Ich habe vor allem gemerkt, wo die Grenzen meines Mitgefühls sind. Bis zu welchem Maß ich nachvollziehen kann, was jemand durchmacht, und wo das aufhört. Ich bin eigentlich gerne mit anderen einer Meinung, und ich wollte den Menschen dort unbedingt zustimmen. Ich wollte sagen: „Ich glaube, dass du an genau der Krankheit leidest, an der du glaubst zu leiden!“ Aber das war nicht möglich. Dadurch habe ich gelernt, dass ich, um Mitgefühl mit jemandem zu haben, um ihm Verständnis entgegen zu bringen und mich um ihn zu sorgen, nicht unbedingt mit ihm einer Meinung sein muss. Das ist übrigens auch auf der gesellschaftlichen Ebene und vor allem aktuell besonders wichtig, weil es die Grundlage für eine funktionierende Demokratie ist.
Wie meinst du das?
Naja, ich bin ein größerer Hillary-Clinton-Fan als die meisten – aber ich finde auch, dass man den Trump-Wählern zuhören muss, und versuchen sollte, ihre Wut zu verstehen.
Gerade Hillary Clinton wird ja oft vorgeworfen, sie sei „zu kalt“, zu wenig empathisch und menschennah. Siehst du als Empathie-Expertin das auch so?

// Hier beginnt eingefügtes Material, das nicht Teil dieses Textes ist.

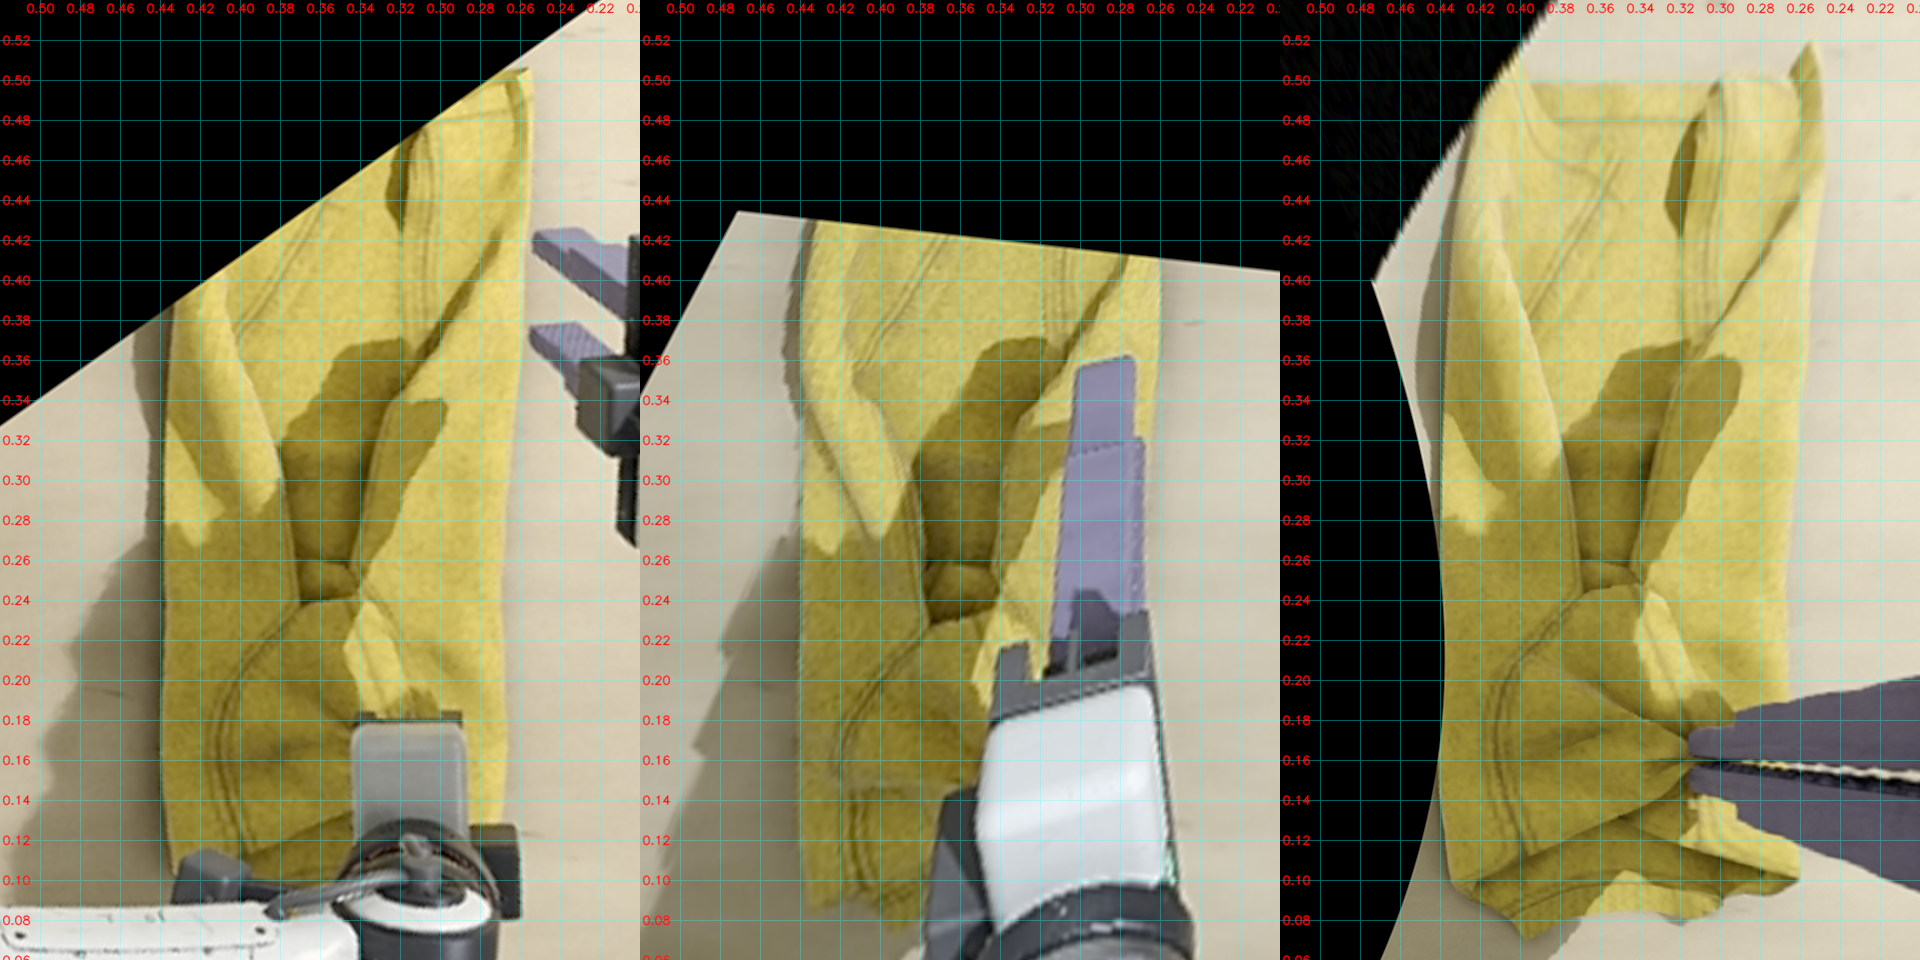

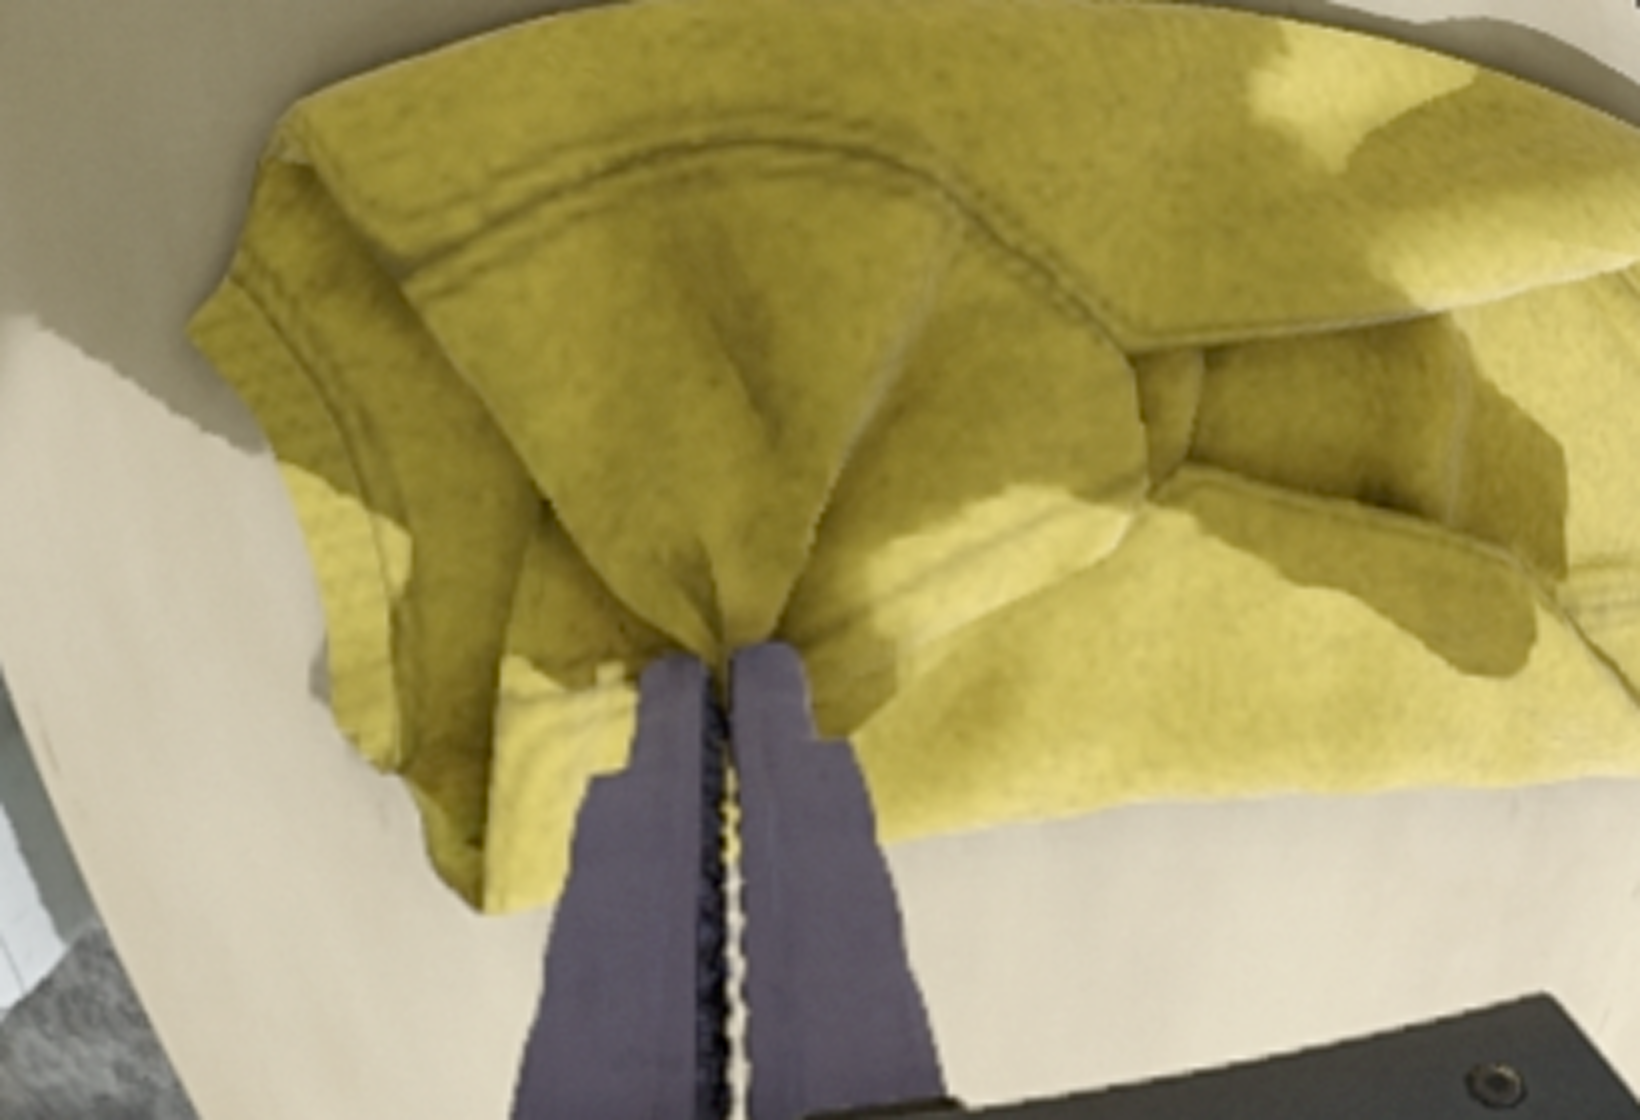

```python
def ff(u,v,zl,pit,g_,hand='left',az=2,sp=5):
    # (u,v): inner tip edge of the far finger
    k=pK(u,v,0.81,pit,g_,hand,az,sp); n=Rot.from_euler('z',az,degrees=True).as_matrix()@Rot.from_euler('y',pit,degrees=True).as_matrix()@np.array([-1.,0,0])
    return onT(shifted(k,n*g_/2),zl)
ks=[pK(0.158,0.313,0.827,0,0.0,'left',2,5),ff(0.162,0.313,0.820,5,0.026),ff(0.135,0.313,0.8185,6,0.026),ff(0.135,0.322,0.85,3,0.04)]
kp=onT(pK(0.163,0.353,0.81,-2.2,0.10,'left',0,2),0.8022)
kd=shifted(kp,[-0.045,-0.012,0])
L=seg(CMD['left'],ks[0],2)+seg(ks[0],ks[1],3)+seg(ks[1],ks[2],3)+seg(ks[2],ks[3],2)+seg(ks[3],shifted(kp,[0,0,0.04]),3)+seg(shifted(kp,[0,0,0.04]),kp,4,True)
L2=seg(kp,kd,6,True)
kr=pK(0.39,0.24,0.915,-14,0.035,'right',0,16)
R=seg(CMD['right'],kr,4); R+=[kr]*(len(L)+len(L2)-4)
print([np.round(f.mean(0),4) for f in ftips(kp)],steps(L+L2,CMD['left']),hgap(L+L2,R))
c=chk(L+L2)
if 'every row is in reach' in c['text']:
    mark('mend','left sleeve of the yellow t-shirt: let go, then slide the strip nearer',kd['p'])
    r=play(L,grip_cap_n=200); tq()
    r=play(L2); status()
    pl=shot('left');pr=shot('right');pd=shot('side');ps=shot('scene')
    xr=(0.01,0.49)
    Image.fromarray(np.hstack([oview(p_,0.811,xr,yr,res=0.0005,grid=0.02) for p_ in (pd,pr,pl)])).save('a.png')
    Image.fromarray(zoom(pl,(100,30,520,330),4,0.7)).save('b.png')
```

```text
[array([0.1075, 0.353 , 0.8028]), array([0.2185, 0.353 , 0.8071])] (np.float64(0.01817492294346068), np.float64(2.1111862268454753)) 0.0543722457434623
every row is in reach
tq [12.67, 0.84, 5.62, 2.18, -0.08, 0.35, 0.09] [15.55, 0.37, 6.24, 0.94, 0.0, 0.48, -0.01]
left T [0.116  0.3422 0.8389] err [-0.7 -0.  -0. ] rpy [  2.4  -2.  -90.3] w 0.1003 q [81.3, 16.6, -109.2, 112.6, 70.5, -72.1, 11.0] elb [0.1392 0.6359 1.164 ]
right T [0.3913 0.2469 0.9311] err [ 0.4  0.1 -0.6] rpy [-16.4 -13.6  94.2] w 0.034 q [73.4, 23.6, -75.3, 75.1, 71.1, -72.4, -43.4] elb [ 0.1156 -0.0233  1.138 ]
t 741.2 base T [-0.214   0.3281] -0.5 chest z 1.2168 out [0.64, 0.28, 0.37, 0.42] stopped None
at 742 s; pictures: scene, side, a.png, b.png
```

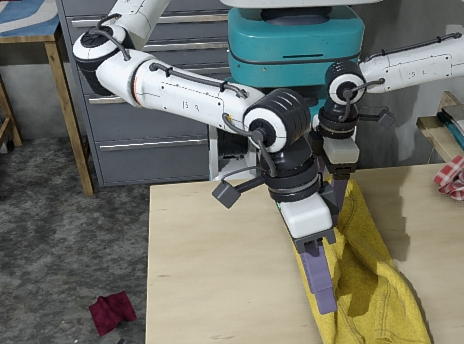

Sie ist keine besonders charismatische Politikerin, zu der man sich hingezogen fühlt. Aber wenn du dir Hillarys Laufbahn ansiehst, dann hat sie sehr viele Jahre ihres Lebens für die Politik geopfert, und ich glaube, dass ihr Programm von Empathie und Mitgefühl inspiriert ist. Zum Beispiel, wenn es um soziale Sicherheit oder Asylpolitik geht.
Und ihr Gegner? Ist der empathisch?
Puh, Ich weiß gar nicht, wie ich Trump da einordnen soll. Ich denke, er ist weniger mitfühlend und eher einfach nur wütend. Aber auf Leute, die auch wütend sind, wirkt das wahrscheinlich wie Empathie.